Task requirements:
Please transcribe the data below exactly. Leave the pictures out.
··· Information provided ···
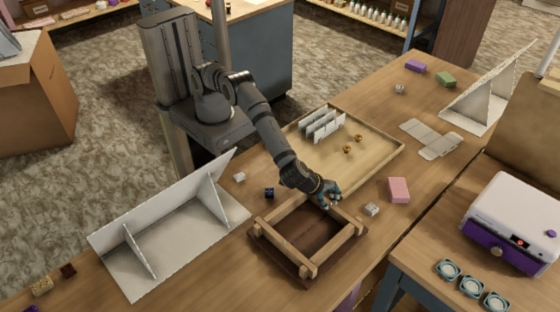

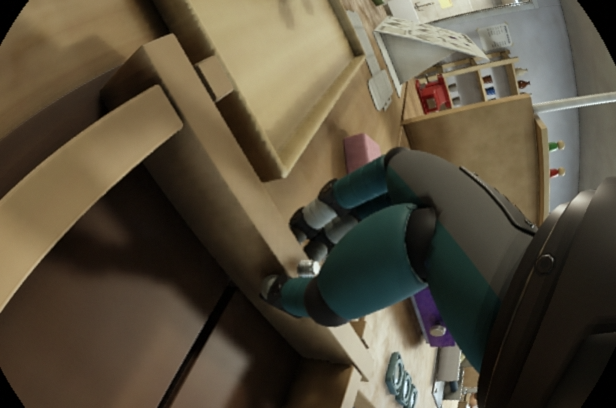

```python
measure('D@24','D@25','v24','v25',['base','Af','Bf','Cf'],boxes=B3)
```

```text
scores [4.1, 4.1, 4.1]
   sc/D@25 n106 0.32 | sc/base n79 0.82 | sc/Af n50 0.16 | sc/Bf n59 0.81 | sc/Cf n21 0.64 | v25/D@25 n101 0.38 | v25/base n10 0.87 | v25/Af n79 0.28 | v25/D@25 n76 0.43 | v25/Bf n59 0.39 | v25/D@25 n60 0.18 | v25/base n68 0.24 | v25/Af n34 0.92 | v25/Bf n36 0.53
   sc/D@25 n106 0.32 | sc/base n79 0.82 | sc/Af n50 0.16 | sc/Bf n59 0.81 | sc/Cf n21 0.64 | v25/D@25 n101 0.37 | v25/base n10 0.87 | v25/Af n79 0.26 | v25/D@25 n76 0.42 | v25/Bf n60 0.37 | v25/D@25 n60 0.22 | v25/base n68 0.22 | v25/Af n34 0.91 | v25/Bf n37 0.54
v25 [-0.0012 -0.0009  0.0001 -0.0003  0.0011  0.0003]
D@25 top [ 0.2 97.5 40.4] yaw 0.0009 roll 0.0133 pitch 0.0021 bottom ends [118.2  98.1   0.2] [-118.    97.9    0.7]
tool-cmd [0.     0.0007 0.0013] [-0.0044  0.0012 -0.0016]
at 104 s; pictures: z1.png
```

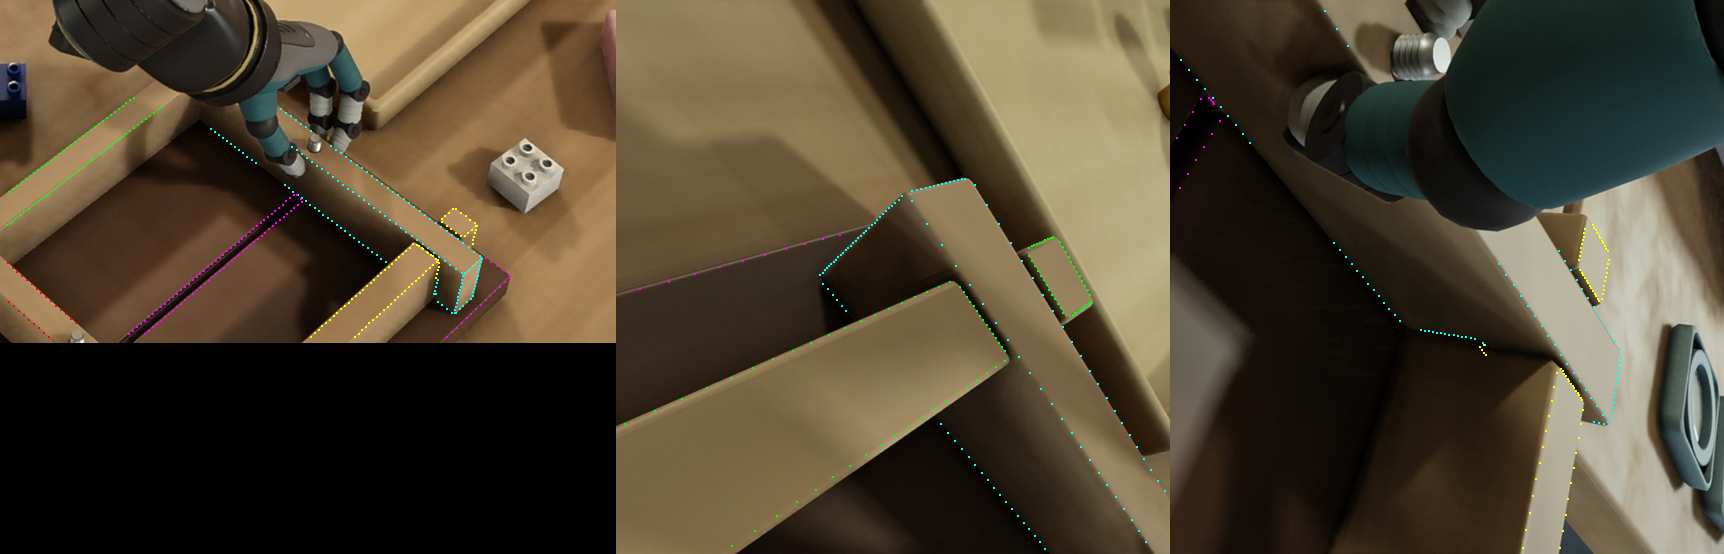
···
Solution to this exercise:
```python
measure('D@24','D@25','v24','v25',['base','Af','Bf','Cf'],boxes=B3)
```

```text
scores [4.1, 4.1, 4.1]
   sc/D@25 n106 0.32 | sc/base n79 0.82 | sc/Af n50 0.16 | sc/Bf n59 0.81 | sc/Cf n21 0.64 | v25/D@25 n101 0.38 | v25/base n10 0.87 | v25/Af n79 0.28 | v25/D@25 n76 0.43 | v25/Bf n59 0.39 | v25/D@25 n60 0.18 | v25/base n68 0.24 | v25/Af n34 0.92 | v25/Bf n36 0.53
   sc/D@25 n106 0.32 | sc/base n79 0.82 | sc/Af n50 0.16 | sc/Bf n59 0.81 | sc/Cf n21 0.64 | v25/D@25 n101 0.37 | v25/base n10 0.87 | v25/Af n79 0.26 | v25/D@25 n76 0.42 | v25/Bf n60 0.37 | v25/D@25 n60 0.22 | v25/base n68 0.22 | v25/Af n34 0.91 | v25/Bf n37 0.54
v25 [-0.0012 -0.0009  0.0001 -0.0003  0.0011  0.0003]
D@25 top [ 0.2 97.5 40.4] yaw 0.0009 roll 0.0133 pitch 0.0021 bottom ends [118.2  98.1   0.2] [-118.    97.9    0.7]
tool-cmd [0.     0.0007 0.0013] [-0.0044  0.0012 -0.0016]
at 104 s; pictures: z1.png
```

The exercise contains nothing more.